Why is this? I always suspected, even though most of the pro-Taliban Muslims I met wore turbans and long white clothes, and their wives dressed in black and wore niqab, that none of them would ever have wanted to live under such a régime themselves, and now that a similar movement has stirred beyond the Afghan-Pak border mountains and into regions east of Peshawar, the thought of these people bringing their version of Shari’ah into Rawalpindi or Lahore was too much to bear. I am sure most of those who cheer on Ahmadinejad, call his opponents CIA dupes and insist that he won the election fair and square would not like him ruling their country. Could it be that to many of them, what they perceive as “the cause of Islam” is more important than the well-being of actual Muslims?

This perception is strenghtened by the reactions of Muslims to insults, such as the Danish cartoons, compared with that to actual persecution: there was a campaign to boycott Danish products, and there were demonstrations, riots and even incidents of arson, while with the exception of the long-running boycott of Israel, I have not heard of any campaign having been mounted against countries where Muslims are being persecuted, or killed by mobs, or where Islam cannot be practised freely, or where Muslim women or girls are being harassed. Consider the “campaign”, such as it was, against the French anti-hijab law; the street protests were tiny (and split), and I can’t recall any call to write letters to the French embassy or any other French institution, let alone to boycott French products; yet an insult to the Prophet (sall’ Allahu ‘alaihi wa sallam) from a privately-run newspaper results in a backlash against an entire nation.

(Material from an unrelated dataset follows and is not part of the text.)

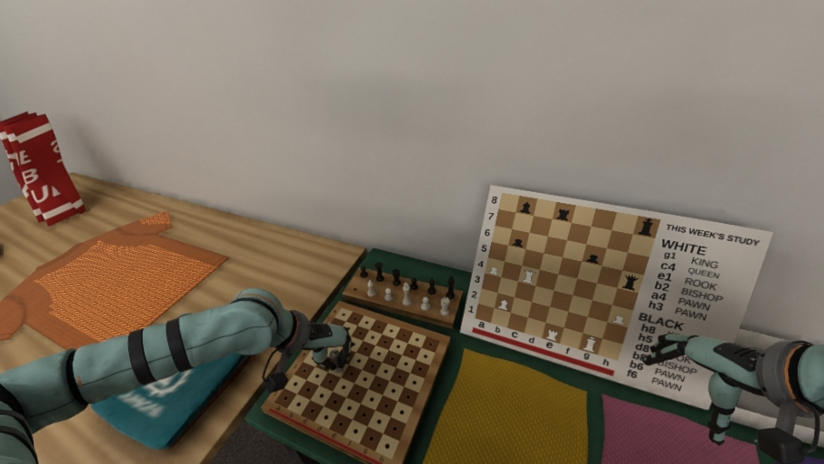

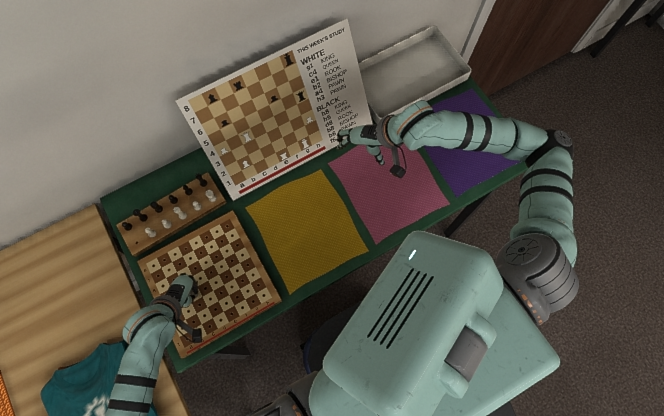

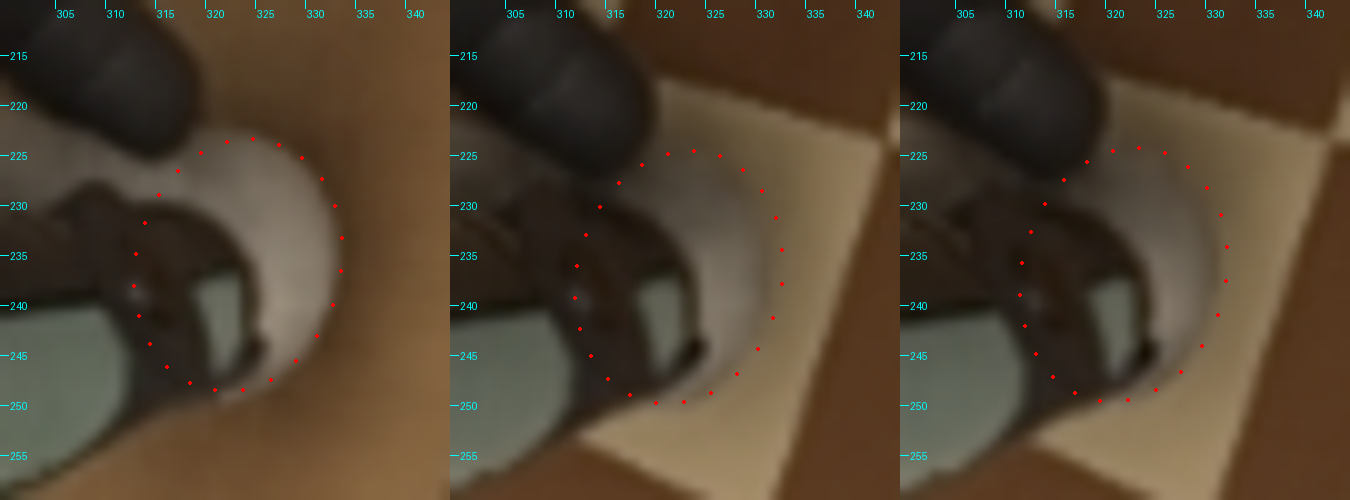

Of course, historically Muslims were loyal to the Muslim ruler regardless of whether they were just or not, because they ruled according to Islam and, in any case, no ruler would live and rule forever. However, I believe that there is a difference between supporting the Muslim ruler against the Roman or Persian emperor and falling over oneself to excuse or justify the crimes of ignorant religious fanatics when they tyrannise Muslim women and deny them work, education and even medicine, or support a tyrant when he decides to rip up his own state’s rule-book just to maintain an anti-Western posture. I am not suggesting that Muslims should have supported the Western action to remove the Taliban, let alone that British Muslims should have supported British involvement in it (I didn’t support either), just that some Muslims (and it was not just ordinary brothers I am talking about) should have adopted a more critical and less partisan stance towards the Taliban the first time around, as it may have led to a moderation of their behaviour and fostered greater goodwill among Muslims and probably others; it could have become a great hope for the Muslims, rather than a source of terrible oppression for some and a dreadful embarrassment for the rest of us. If you do not want them running the place where you live, be it Lahore or London, don’t cheer them on in Iran or Afghanistan.